Methods: Index patients (first patient in kindred to be diagnosed with MEN1) or probands (first patient from kindred to be evaluated at our center) from kindreds with GP-MEN1 were identified. Germline variants in GP-MEN1 patients were categorized into high-impact (nonsense, frameshift, splice site, whole or partial gene deletion) or low-impact (missense or in-frame indels) groups. GN-MEN1 patients showed no mutations in MEN1 or other PHPT genes (CASR, RET, CDKN1B, CDC73, AIP, GNA11, AP2S1, GCM2). All patients underwent testing for tumor biomarkers, imaging and evaluation for Zollinger-Ellison syndrome (ZES). Whole exome sequencing was performed on multiple tumors from 13 GN-MEN1 patients.

Results: We identified 160 patients with GP-MEN1 (96 females) and 42 (31 females) with GN-MEN1. Among GP-MEN1, 97 had high impact and 34 had low-impact mutations.

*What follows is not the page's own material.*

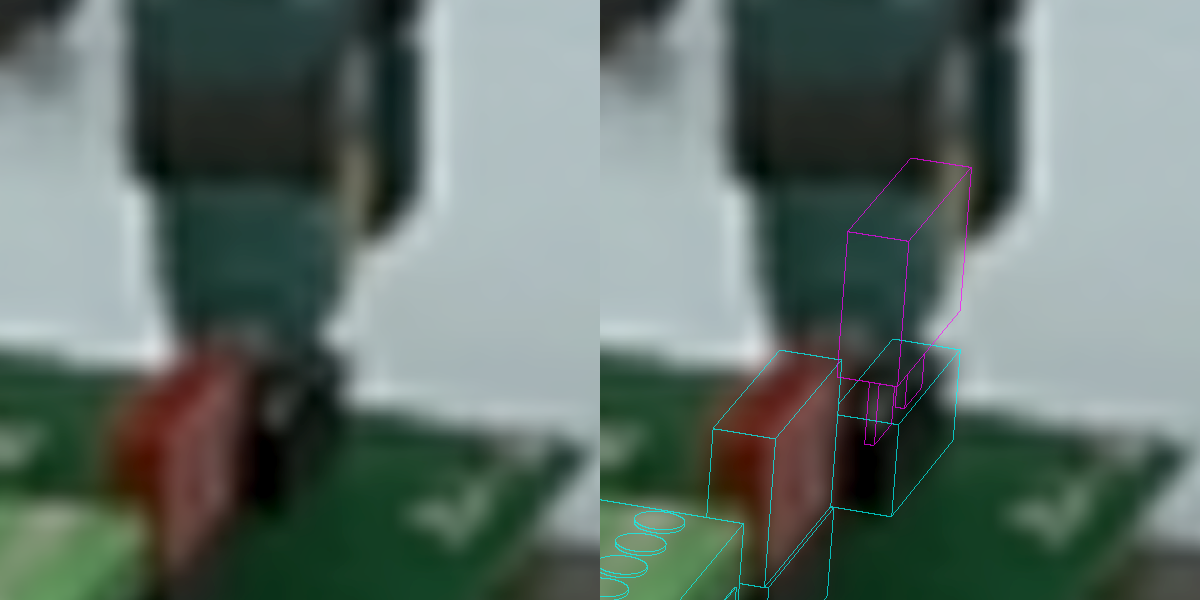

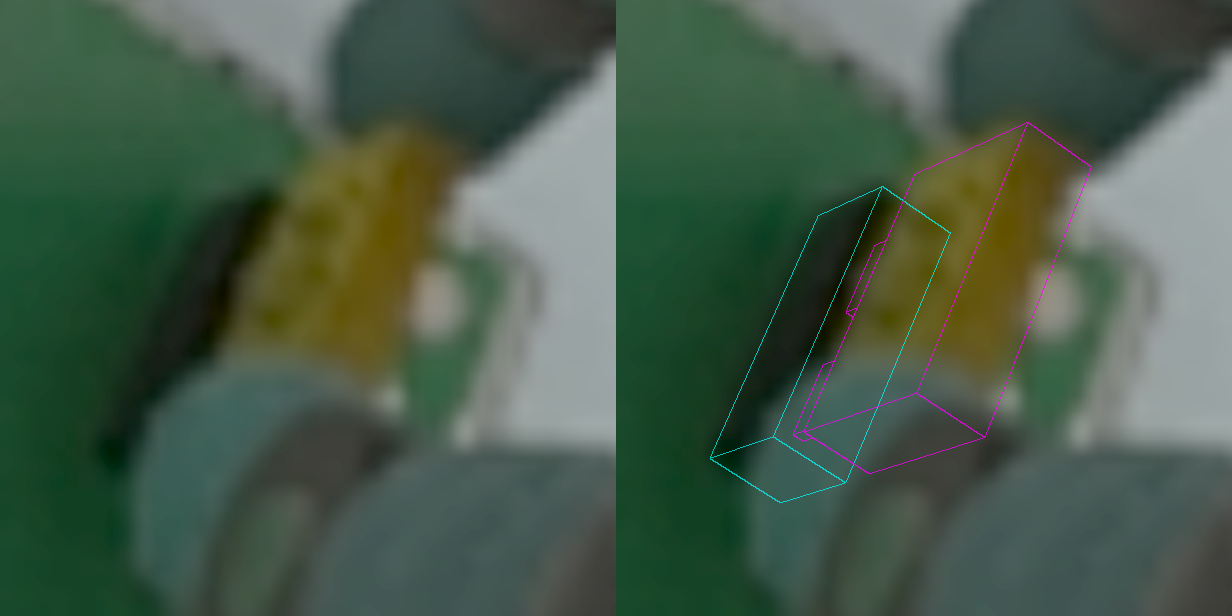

Mean age at last follow-up was 56 (±14) years for GN-MEN1 and 52 (±16) years for GP-MEN1 patients. All patients with high-impact mutations had PHPT (58% had recurrent disease), 70% had pituitary tumors (35% with macro-adenomas) and 63% developed GEP-NETs (24% with distant metastases). In comparison, 88% patients with low-impact mutations developed PHPT (48% with recurrent disease), 77% developed pituitary tumors (21% with macro-adenomas) and 75% developed GEP-NETs (24% with distant metastases). Among the GN-MEN1 patients, 38/42 developed PHPT - 3/38 (8%) had recurrent disease. In GP-MEN1, 103/107 developed PHPT - 62/103 (60%) with recurrent disease. Median age of index presentation with PHPT was significantly different between the two groups (27.5 years in GP-MEN1 vs 53 years in GN-MEN1, p<0.05). 33/42 GN-MEN1 patients had a pituitary adenoma (22/33 functioning – 9/22 prolactinomas; 8/22 GH-secreting). In comparison, 72/103 GP-MEN1 patients developed a pituitary adenoma (37 functioning – 30/37 prolactinomas, no GH-secreting tumors). In the GN-MEN1 group, 12/42 (29%) patients developed a gastro-entero-pancreatic (GEP)-NET. In comparison, 64/98 (65%) patients with GP-MEN1 had a GEP-NET. Somatic variants in MEN1, CDC73 or CDKI were observed in six tumors. However, these variants were not seen in a second tumor/s or germline DNA from the patient.

Conclusion: Patients with GP-MEN1 have distinct characteristics with younger age of onset, greater likelihood of recurrent PHPT and co-occurrence of GEP-NETs in comparison to GN-MEN1. No apparent correlation in phenotype between high-impact vs. low-impact mutations is noted. Our findings do not support somatic mosaicism as a cause of GN-MEN1.